Auf Ihr Olympiagold mussten Sie lange warten. Wie lange waren die Minuten in der Halle in Rio? Sie waren im Finale als Erster an der Reihe und mussten danach alle abwarten.

Hambüchen: Es kam mir vor, wie eine Ewigkeit. Wobei, das Zeitgefühl hatte ich in diesem Moment so gar nicht, der Wechsel von Anspannung und Entspannung zwischen den Übungen und den jeweiligen Bewertungen war das Schlimmste. Man kennt den Ausgangswert der Übungen der Konkurrenten, schaut auf die Ausführung, sucht nach Fehlern und rechnet im Kopf mit.

Gab es einen Moment, in dem Sie dachten: „Verdammt, der war besser als ich!“

Hambüchen: Nein, meiner Meinung nach war ich nie raus aus der Nummer. Nach Epke Zonderlands Absturz war die Tür offen für mich. Der Amerikaner Danell Leyva hatte es zum Schluss noch einmal in der Hand, aber auch seine Übung war nicht perfekt. Da der Oberkampfrichter auch ein Amerikaner war und man als Letzter immer einen kleinen Bonus hat, habe ich noch kurz gezittert. Letztlich waren die 0,25 Punkte Vorsprung nicht überdeutlich, aber es geht im Turnen schon auch noch knapper.

Einige Sportler fallen nach einer langen Karriere in ein Loch. Sie studieren Sport, wollen vielleicht Trainer werden, kurzum: Um Sie muss sich niemand sorgen, oder?

Hambüchen: Nein, das glaube ich nicht, aber man muss sich umgewöhnen und komplett neu finden. Ich habe jahrelang auf ein Ziel hingearbeitet, hatte eine feste Tagesstruktur und wusste immer, was am nächsten Tag passiert. Jetzt kann ich plötzlich spontan sein und muss mich nicht ständig an feste Vorgaben halten.

In Zeiten von drohenden Leistungssportreformen fürchten viele Randsportarten um ihr Dasein. Haben Sie Angst, dass das Turnen in Deutschland verschwinden könnte?

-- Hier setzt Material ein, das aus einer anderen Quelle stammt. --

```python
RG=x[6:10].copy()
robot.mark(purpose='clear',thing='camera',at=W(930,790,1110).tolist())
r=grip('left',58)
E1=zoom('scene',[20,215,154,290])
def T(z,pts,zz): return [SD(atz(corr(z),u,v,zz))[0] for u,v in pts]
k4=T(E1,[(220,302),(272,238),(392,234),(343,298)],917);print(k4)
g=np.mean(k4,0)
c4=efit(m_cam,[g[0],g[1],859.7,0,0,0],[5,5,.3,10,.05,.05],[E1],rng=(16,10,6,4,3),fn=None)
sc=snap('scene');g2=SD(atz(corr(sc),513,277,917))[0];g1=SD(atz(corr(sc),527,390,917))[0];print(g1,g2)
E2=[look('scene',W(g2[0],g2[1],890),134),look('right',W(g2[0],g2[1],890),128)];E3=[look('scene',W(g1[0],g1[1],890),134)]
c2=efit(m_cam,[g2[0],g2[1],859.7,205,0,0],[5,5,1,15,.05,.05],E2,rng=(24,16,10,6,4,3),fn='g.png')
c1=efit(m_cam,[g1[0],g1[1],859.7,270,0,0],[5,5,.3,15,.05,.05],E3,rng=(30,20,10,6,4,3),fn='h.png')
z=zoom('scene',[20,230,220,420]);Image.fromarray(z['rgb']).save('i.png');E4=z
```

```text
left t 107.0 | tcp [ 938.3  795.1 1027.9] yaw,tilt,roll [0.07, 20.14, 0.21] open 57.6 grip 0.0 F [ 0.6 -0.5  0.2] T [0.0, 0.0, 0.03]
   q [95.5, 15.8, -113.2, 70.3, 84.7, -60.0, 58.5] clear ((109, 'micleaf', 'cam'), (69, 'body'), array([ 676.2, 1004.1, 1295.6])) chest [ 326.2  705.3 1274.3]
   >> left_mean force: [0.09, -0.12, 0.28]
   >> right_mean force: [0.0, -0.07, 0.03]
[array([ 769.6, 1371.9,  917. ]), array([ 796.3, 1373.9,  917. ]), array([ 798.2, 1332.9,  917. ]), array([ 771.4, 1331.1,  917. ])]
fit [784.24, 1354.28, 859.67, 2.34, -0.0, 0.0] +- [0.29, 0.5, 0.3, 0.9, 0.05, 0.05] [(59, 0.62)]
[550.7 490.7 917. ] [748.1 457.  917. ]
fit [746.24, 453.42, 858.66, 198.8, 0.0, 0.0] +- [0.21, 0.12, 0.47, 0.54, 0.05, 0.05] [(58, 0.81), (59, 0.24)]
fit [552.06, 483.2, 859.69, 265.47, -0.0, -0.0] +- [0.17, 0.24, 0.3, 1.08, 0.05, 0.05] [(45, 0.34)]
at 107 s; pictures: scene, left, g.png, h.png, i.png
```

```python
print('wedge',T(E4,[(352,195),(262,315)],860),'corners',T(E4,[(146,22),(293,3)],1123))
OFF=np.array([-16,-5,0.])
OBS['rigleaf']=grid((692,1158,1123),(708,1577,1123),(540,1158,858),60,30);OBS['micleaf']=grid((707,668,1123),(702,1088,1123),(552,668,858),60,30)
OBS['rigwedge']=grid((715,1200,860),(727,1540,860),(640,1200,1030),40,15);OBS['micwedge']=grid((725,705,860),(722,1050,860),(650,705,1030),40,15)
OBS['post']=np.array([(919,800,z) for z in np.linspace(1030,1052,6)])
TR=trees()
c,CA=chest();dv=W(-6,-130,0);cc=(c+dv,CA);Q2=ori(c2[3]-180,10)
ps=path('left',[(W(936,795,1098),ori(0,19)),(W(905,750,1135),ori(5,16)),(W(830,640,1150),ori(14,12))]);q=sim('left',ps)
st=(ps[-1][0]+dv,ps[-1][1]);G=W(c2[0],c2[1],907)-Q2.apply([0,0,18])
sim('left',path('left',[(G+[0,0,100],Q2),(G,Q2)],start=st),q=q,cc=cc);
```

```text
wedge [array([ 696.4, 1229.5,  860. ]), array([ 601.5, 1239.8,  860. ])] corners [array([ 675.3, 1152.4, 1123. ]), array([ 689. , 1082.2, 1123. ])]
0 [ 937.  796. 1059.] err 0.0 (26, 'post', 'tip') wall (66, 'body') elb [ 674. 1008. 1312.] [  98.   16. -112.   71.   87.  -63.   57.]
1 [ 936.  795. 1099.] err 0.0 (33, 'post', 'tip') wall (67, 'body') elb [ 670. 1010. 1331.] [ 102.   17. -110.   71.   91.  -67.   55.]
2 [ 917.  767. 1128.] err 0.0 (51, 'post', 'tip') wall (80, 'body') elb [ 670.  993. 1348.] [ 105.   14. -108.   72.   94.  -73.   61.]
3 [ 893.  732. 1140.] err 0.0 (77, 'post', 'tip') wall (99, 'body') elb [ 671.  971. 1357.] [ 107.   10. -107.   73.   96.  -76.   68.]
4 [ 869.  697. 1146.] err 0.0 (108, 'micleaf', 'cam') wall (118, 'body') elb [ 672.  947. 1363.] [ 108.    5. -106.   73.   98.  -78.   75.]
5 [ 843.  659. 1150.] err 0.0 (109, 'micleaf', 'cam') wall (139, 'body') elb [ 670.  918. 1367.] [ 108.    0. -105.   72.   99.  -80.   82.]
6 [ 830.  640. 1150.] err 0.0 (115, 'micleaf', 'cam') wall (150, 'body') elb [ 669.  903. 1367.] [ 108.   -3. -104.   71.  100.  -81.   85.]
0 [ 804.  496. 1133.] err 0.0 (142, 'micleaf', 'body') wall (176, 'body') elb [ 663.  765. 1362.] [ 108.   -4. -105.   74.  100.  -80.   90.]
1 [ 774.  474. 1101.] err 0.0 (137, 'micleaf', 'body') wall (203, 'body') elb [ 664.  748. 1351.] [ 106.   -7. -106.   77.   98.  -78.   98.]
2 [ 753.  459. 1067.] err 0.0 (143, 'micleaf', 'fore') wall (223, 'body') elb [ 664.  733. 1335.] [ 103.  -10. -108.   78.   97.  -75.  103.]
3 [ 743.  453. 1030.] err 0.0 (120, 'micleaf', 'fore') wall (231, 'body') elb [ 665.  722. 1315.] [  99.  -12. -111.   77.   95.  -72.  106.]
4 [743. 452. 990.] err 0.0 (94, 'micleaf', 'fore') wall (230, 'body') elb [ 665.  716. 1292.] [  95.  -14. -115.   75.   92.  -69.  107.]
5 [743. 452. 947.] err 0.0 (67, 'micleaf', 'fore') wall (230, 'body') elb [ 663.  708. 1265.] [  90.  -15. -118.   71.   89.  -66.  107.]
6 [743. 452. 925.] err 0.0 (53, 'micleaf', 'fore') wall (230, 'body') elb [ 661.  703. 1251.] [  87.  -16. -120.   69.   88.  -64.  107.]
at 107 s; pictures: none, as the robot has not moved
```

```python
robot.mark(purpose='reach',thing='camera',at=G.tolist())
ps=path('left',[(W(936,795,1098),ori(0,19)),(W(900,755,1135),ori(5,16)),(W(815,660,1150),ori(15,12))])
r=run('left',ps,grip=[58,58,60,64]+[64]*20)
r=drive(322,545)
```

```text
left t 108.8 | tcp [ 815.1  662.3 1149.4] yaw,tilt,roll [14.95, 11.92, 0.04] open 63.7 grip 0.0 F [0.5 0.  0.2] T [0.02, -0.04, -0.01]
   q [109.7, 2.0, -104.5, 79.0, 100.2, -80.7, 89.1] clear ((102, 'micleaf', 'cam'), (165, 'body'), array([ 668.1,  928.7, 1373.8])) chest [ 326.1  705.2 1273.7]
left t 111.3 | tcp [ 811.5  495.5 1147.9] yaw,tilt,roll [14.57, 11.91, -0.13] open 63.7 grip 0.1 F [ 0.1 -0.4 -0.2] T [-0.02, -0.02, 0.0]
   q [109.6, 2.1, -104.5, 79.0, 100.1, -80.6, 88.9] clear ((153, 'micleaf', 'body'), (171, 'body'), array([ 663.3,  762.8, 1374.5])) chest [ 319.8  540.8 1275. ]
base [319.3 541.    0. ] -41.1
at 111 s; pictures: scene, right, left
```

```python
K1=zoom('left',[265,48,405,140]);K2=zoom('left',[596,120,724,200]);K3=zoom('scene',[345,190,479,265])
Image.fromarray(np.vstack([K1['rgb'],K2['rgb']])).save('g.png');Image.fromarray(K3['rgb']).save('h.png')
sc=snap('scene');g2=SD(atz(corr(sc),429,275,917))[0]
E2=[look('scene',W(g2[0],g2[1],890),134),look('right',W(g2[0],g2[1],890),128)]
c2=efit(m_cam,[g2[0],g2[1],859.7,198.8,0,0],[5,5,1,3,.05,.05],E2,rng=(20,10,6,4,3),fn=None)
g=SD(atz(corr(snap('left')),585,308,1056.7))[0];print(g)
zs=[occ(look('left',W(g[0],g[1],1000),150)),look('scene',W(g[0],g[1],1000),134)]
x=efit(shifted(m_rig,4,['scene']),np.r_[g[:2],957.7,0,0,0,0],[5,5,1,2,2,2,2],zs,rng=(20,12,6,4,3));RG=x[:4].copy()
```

Hambüchen: Fußball steht über allem, das ist klar, aber auch der Turnsport, der auf Turnvater Jahn zurückgeht, ist in unserem Land ein sehr traditioneller Sport. Turner wird es immer geben, das zeigen auch die aktuellen Zahlen in den Vereinen. Die Frage ist nur, auf welchem Niveau? Um weiter vorne mitzuspielen ist eine Förderung an der Basis nötig, wenn nichts nachkommt, ist es schwierig. Bestes Beispiel sind die Schwimmer, da war Deutschland früher in der Spitze, im Moment hinken sie etwas hinterher.

Was uns zur letzten Frage führt. Die Lieferung Ihres Gold-Recks hinkt auch hinterher, haben Sie noch Hoffnung?

Hambüchen: Dass es dieses Jahr nicht mehr klappt, war schon länger klar, Mitte Dezember hatte ich noch einmal mit dem Hersteller gesprochen. Es gab Probleme beim Zoll und bei der Verfrachtung, aber spätestens im Frühjahr, zu Ostern, sollte es klappen.